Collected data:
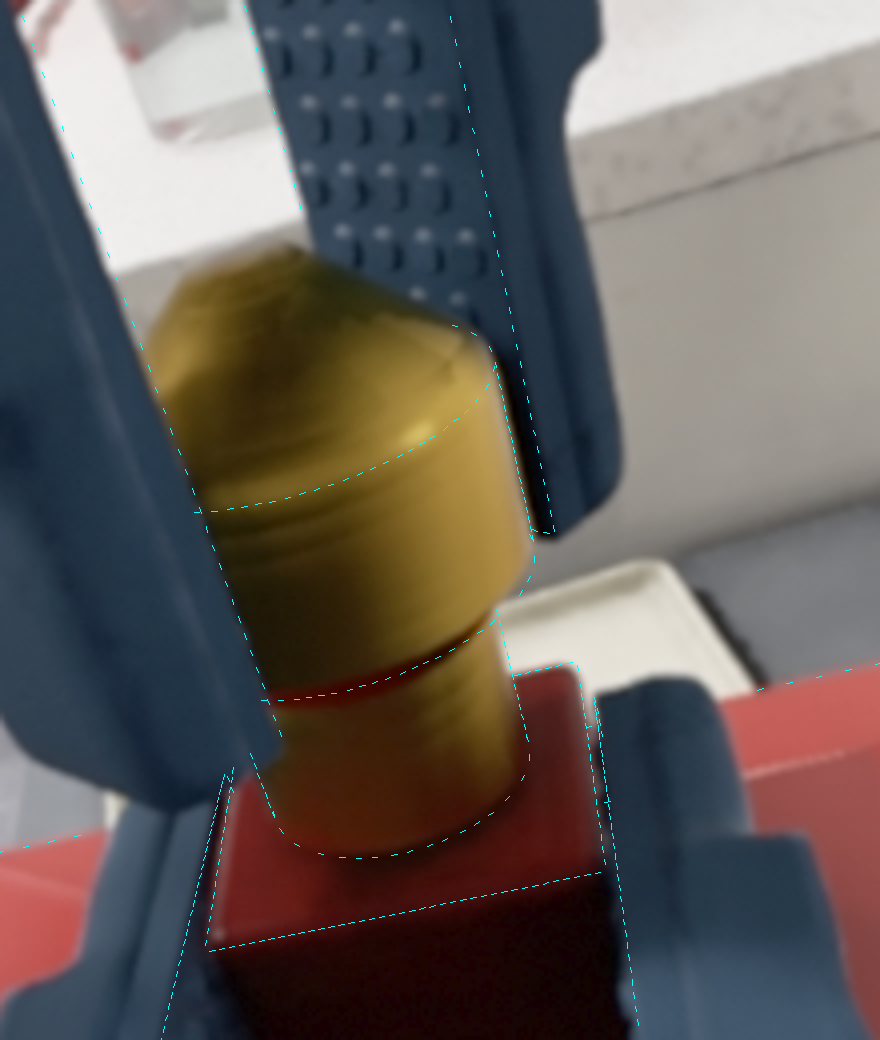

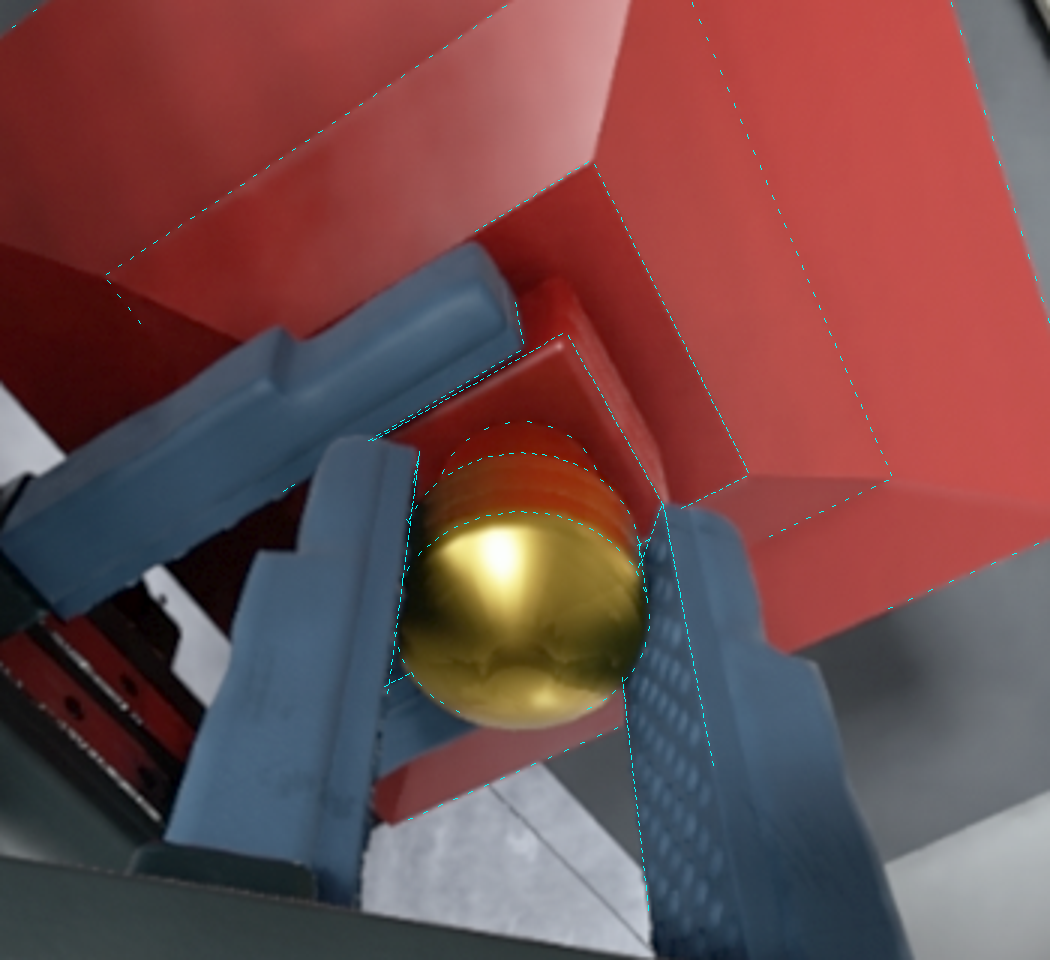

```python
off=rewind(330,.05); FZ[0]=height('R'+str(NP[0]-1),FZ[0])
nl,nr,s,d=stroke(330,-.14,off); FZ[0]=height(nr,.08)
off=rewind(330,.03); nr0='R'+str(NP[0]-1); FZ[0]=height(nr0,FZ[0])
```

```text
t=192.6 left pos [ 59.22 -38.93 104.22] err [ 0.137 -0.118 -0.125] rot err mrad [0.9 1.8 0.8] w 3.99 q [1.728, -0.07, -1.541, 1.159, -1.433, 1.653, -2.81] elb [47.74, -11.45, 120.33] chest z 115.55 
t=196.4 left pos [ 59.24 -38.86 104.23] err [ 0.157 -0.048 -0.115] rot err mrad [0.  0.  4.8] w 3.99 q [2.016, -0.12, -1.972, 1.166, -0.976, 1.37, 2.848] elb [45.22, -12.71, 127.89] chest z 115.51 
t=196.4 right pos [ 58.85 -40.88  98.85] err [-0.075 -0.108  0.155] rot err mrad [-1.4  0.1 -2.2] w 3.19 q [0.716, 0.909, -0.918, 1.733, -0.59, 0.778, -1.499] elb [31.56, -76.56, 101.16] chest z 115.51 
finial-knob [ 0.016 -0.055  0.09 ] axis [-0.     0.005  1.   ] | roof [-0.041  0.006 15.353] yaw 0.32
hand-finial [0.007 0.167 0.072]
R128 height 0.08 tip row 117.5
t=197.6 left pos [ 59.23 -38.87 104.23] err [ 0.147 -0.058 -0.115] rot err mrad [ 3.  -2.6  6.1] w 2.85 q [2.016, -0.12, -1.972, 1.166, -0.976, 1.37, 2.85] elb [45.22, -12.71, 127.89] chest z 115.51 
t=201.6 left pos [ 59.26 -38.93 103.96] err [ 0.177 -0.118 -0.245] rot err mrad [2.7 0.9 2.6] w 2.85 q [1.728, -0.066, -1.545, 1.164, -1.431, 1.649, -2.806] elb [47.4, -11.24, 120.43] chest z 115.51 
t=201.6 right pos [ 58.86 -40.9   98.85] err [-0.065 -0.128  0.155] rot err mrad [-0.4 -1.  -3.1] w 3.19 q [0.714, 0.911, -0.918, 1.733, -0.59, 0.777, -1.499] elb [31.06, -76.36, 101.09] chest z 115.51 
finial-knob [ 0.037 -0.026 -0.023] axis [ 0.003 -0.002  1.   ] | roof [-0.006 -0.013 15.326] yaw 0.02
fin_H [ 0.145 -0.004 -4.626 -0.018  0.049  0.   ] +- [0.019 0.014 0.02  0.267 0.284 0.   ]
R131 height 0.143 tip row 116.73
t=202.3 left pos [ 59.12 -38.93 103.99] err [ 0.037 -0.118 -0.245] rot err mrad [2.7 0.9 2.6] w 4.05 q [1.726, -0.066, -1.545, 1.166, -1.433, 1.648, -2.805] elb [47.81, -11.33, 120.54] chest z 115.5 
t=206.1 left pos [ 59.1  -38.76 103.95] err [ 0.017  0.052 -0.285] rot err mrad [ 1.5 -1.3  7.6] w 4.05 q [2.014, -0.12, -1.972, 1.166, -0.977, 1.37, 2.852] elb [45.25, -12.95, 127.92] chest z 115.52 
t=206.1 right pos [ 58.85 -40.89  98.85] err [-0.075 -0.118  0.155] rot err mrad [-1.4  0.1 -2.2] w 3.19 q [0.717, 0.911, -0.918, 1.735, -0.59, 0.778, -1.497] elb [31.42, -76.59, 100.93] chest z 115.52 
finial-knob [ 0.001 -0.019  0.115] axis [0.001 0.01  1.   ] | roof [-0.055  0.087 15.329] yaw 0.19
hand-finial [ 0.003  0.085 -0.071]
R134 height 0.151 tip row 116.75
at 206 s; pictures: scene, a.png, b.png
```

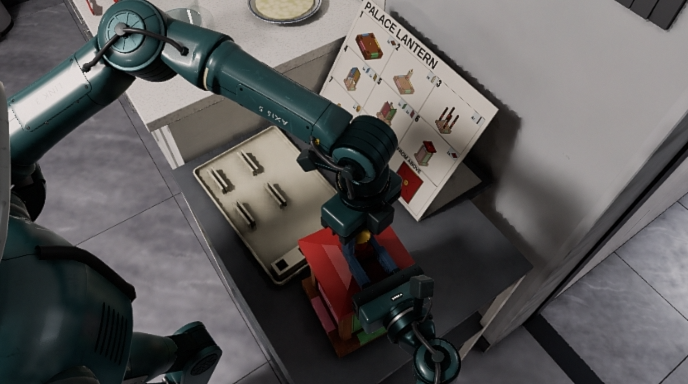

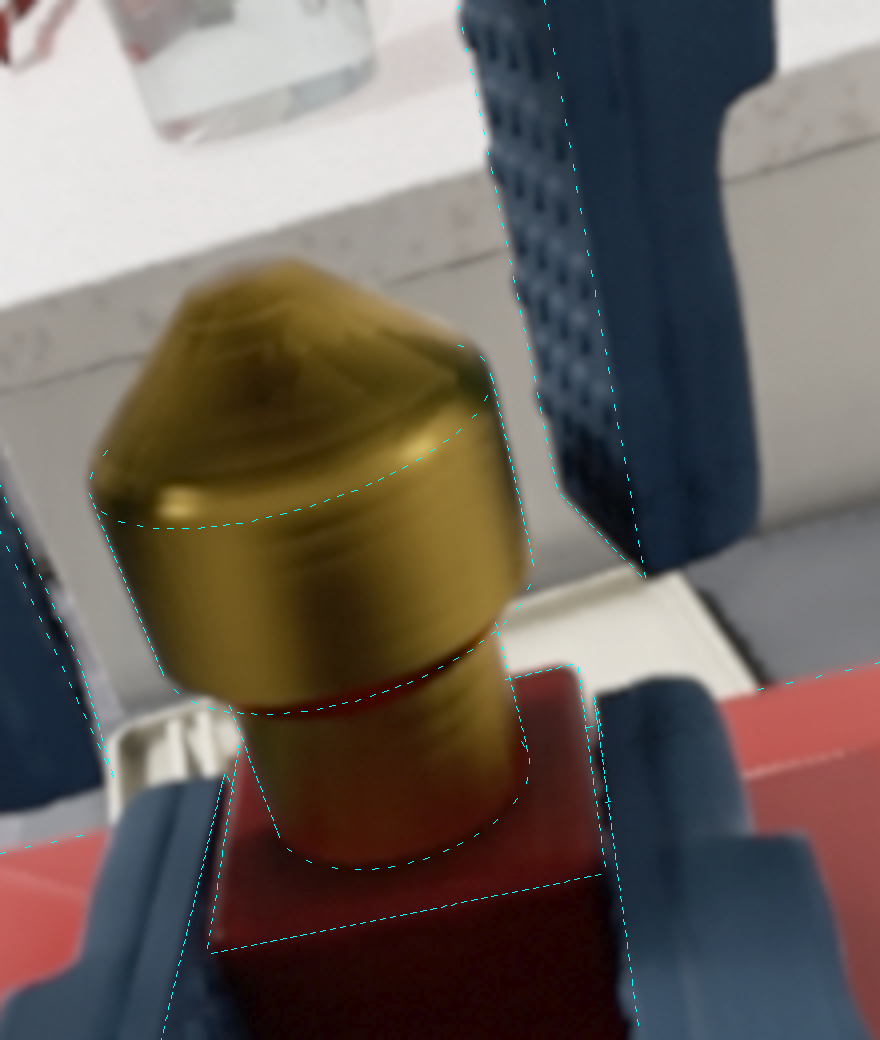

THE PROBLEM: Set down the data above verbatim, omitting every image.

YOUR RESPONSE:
```python
off=rewind(330,.05); FZ[0]=height('R'+str(NP[0]-1),FZ[0])
nl,nr,s,d=stroke(330,-.14,off); FZ[0]=height(nr,.08)
off=rewind(330,.03); nr0='R'+str(NP[0]-1); FZ[0]=height(nr0,FZ[0])
```

```text
t=192.6 left pos [ 59.22 -38.93 104.22] err [ 0.137 -0.118 -0.125] rot err mrad [0.9 1.8 0.8] w 3.99 q [1.728, -0.07, -1.541, 1.159, -1.433, 1.653, -2.81] elb [47.74, -11.45, 120.33] chest z 115.55 
t=196.4 left pos [ 59.24 -38.86 104.23] err [ 0.157 -0.048 -0.115] rot err mrad [0.  0.  4.8] w 3.99 q [2.016, -0.12, -1.972, 1.166, -0.976, 1.37, 2.848] elb [45.22, -12.71, 127.89] chest z 115.51 
t=196.4 right pos [ 58.85 -40.88  98.85] err [-0.075 -0.108  0.155] rot err mrad [-1.4  0.1 -2.2] w 3.19 q [0.716, 0.909, -0.918, 1.733, -0.59, 0.778, -1.499] elb [31.56, -76.56, 101.16] chest z 115.51 
finial-knob [ 0.016 -0.055  0.09 ] axis [-0.     0.005  1.   ] | roof [-0.041  0.006 15.353] yaw 0.32
hand-finial [0.007 0.167 0.072]
R128 height 0.08 tip row 117.5
t=197.6 left pos [ 59.23 -38.87 104.23] err [ 0.147 -0.058 -0.115] rot err mrad [ 3.  -2.6  6.1] w 2.85 q [2.016, -0.12, -1.972, 1.166, -0.976, 1.37, 2.85] elb [45.22, -12.71, 127.89] chest z 115.51 
t=201.6 left pos [ 59.26 -38.93 103.96] err [ 0.177 -0.118 -0.245] rot err mrad [2.7 0.9 2.6] w 2.85 q [1.728, -0.066, -1.545, 1.164, -1.431, 1.649, -2.806] elb [47.4, -11.24, 120.43] chest z 115.51 
t=201.6 right pos [ 58.86 -40.9   98.85] err [-0.065 -0.128  0.155] rot err mrad [-0.4 -1.  -3.1] w 3.19 q [0.714, 0.911, -0.918, 1.733, -0.59, 0.777, -1.499] elb [31.06, -76.36, 101.09] chest z 115.51 
finial-knob [ 0.037 -0.026 -0.023] axis [ 0.003 -0.002  1.   ] | roof [-0.006 -0.013 15.326] yaw 0.02
fin_H [ 0.145 -0.004 -4.626 -0.018  0.049  0.   ] +- [0.019 0.014 0.02  0.267 0.284 0.   ]
R131 height 0.143 tip row 116.73
t=202.3 left pos [ 59.12 -38.93 103.99] err [ 0.037 -0.118 -0.245] rot err mrad [2.7 0.9 2.6] w 4.05 q [1.726, -0.066, -1.545, 1.166, -1.433, 1.648, -2.805] elb [47.81, -11.33, 120.54] chest z 115.5 
t=206.1 left pos [ 59.1  -38.76 103.95] err [ 0.017  0.052 -0.285] rot err mrad [ 1.5 -1.3  7.6] w 4.05 q [2.014, -0.12, -1.972, 1.166, -0.977, 1.37, 2.852] elb [45.25, -12.95, 127.92] chest z 115.52 
t=206.1 right pos [ 58.85 -40.89  98.85] err [-0.075 -0.118  0.155] rot err mrad [-1.4  0.1 -2.2] w 3.19 q [0.717, 0.911, -0.918, 1.735, -0.59, 0.778, -1.497] elb [31.42, -76.59, 100.93] chest z 115.52 
finial-knob [ 0.001 -0.019  0.115] axis [0.001 0.01  1.   ] | roof [-0.055  0.087 15.329] yaw 0.19
hand-finial [ 0.003  0.085 -0.071]
R134 height 0.151 tip row 116.75
at 206 s; pictures: scene, a.png, b.png
```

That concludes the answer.